House Republicans Demand Hunter Biden Appear For Private Deposition

On Friday, House Republicans demanded that Hunter Biden appear for a closed-door deposition on Dec. 13, rejecting his demand to testify publicly in exchange for releasing a transcript of the private interview for transparency.

“The subpoenas Mr. Biden has received compel him to appear before the Committees for a deposition; they are not mere suggestions open to Mr. Biden’s interpretation or preference,” the Republican chairman wrote in a letter to attorney Abbe Lowell.

Biden refused their request for closed-door testimony, stating that it could be manipulated.

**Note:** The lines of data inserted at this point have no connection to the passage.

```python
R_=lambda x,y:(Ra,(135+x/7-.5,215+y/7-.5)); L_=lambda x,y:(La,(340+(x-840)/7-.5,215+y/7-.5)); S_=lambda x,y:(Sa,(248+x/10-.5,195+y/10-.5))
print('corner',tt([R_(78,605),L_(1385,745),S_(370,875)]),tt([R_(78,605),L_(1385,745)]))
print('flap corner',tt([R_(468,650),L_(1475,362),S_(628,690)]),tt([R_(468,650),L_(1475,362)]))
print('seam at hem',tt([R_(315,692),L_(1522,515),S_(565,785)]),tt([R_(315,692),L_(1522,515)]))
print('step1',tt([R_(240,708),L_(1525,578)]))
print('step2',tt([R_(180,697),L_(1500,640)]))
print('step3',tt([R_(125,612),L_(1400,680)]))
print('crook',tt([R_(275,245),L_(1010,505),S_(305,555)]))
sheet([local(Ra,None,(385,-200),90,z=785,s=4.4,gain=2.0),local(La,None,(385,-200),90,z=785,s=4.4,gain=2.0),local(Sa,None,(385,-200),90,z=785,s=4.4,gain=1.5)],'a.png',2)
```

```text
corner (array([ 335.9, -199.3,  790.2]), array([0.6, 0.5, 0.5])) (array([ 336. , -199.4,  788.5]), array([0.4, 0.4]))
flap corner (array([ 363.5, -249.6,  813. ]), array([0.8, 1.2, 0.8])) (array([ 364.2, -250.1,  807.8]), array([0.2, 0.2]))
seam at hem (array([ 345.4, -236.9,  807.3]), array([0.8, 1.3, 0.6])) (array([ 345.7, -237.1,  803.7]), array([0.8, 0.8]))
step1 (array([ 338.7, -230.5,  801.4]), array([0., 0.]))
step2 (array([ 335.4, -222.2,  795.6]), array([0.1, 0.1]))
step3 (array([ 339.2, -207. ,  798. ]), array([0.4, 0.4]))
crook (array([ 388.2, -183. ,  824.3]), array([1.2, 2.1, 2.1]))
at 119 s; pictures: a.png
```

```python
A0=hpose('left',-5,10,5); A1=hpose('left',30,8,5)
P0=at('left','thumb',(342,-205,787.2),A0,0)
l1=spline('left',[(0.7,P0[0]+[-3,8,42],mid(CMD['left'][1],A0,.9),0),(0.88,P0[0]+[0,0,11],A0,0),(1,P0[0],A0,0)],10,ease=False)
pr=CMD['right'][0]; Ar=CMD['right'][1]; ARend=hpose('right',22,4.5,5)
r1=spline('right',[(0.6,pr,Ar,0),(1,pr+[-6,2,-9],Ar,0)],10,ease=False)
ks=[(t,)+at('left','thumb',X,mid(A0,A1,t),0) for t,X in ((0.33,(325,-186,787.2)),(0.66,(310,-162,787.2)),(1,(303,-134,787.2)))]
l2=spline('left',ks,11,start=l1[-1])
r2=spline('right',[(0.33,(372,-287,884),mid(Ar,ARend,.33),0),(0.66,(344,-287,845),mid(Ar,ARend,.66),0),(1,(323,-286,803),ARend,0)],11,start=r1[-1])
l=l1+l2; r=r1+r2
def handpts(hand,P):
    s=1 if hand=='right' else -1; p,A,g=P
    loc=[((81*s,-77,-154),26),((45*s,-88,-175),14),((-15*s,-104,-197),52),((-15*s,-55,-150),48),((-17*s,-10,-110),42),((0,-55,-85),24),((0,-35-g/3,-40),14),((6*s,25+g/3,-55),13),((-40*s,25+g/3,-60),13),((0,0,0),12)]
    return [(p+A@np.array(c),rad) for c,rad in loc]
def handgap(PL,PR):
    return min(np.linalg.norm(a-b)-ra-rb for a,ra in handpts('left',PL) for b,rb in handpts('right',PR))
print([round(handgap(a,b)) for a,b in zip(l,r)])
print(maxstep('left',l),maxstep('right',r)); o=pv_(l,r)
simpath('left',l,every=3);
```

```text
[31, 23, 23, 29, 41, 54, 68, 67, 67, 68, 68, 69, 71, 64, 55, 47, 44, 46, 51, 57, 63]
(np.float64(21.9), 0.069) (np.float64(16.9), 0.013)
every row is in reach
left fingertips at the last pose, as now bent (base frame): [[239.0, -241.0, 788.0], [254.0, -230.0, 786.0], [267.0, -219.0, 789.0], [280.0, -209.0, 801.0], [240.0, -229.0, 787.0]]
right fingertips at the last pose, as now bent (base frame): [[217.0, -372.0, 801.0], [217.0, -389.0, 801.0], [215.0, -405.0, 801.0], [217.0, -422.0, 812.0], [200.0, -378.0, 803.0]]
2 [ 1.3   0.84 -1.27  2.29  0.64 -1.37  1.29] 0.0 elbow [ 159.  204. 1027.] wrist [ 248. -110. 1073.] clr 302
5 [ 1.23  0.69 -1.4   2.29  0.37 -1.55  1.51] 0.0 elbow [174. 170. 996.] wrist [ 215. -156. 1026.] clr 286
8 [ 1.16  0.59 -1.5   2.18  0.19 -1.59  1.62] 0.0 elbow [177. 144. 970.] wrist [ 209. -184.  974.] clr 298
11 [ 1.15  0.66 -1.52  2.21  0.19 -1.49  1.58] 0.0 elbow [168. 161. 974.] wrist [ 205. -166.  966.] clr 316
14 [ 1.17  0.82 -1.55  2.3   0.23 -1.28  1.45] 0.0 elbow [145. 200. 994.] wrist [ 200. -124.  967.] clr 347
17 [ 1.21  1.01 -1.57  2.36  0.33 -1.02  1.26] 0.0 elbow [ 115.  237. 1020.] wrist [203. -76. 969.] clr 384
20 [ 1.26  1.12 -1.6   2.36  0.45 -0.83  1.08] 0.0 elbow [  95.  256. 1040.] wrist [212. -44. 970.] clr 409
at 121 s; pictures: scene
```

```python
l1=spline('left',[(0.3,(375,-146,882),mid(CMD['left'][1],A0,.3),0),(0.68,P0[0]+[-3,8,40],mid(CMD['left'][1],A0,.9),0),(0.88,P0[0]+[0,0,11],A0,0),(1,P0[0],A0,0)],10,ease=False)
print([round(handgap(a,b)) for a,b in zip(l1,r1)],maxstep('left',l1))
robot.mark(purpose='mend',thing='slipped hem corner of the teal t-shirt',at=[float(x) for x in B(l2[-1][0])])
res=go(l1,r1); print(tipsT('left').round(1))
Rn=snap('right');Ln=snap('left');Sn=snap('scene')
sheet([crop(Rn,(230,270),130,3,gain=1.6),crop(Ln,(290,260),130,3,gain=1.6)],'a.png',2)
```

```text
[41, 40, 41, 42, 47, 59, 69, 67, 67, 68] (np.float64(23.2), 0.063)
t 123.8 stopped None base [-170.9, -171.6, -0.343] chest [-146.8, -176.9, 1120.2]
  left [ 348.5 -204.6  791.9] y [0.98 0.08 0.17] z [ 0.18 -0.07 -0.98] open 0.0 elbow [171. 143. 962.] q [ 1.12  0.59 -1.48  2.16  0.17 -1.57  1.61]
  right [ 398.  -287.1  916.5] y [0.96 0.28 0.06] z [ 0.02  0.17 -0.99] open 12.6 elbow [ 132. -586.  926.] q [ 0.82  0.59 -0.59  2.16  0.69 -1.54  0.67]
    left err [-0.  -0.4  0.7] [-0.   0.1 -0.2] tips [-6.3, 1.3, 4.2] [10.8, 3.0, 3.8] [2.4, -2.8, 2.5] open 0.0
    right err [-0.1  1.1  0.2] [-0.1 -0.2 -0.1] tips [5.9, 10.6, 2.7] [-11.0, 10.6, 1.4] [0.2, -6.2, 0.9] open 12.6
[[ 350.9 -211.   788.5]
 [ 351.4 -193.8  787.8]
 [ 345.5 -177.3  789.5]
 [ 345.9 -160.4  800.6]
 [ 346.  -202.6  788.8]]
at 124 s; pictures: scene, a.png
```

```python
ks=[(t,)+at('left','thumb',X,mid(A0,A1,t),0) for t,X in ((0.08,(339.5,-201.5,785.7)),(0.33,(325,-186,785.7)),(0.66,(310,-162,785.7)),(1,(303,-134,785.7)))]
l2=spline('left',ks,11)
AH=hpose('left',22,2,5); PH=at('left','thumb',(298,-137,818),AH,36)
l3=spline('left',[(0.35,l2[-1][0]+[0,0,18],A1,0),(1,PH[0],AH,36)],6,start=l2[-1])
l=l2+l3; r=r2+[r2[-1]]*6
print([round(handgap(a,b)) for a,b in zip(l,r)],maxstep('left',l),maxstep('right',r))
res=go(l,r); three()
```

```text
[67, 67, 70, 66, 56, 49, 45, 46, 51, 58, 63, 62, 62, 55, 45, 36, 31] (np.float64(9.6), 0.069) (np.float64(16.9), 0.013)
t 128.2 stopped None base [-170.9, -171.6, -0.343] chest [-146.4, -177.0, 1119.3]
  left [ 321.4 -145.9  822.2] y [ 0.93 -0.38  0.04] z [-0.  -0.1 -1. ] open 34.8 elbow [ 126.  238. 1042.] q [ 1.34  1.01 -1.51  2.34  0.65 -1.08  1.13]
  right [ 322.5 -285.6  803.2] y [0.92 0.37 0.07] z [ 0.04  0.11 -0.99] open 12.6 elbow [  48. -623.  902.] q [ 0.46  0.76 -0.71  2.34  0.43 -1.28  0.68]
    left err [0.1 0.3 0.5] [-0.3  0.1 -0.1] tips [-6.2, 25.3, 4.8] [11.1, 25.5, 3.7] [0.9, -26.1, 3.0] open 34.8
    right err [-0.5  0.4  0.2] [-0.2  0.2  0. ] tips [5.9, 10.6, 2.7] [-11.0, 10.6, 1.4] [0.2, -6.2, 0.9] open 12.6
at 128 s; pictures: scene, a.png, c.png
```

Biden attorney Abbe Lowell called the investigation into his client a “fishing expedition,” but offered for his client to appear publicly rather than behind closed doors, stating that closed sessions can be selectively leaked and used to manipulate facts.

“A public proceeding would prevent selective leaks, manipulated transcripts, doctored exhibits, or one-sided press statements,” Lowell said.

House Oversight Committee chairman James Comer (R-KY) and Judiciary Committee chairman Jim Jordan (R-OH) wrote in a letter that they were conforming with the approach Republican and Democratic majorities had usually taken when deposing witnesses.

“Hunter Biden is trying to play by his own rules instead of following the rules required of everyone else,” said Comer. “That won’t stand with House Republicans.”

Comer stated Tuesday that Biden could testify publicly in the future, but he is expecting him to sit for a deposition on December 13 as written in the subpoena.

Questions have come up about the ethics surrounding the Biden family’s international business, and lawmakers insist their evidence paints a troubling picture of “influence peddling” in the family’s business dealings, particularly with clients overseas.

Investigators have obtained over 12,000 pages of financial records and conducted interviews with individuals who worked closely with Biden in various capacities.

The committee also submitted subpoenas to the Biden family members and others, including former business associate Rob Walker. The White House called for them to be withdrawn, questioning their legitimacy.

Republicans are considering holding a vote to formally authorize their inquiry in an effort to strengthen their legal standing if the subpoena battle goes to court.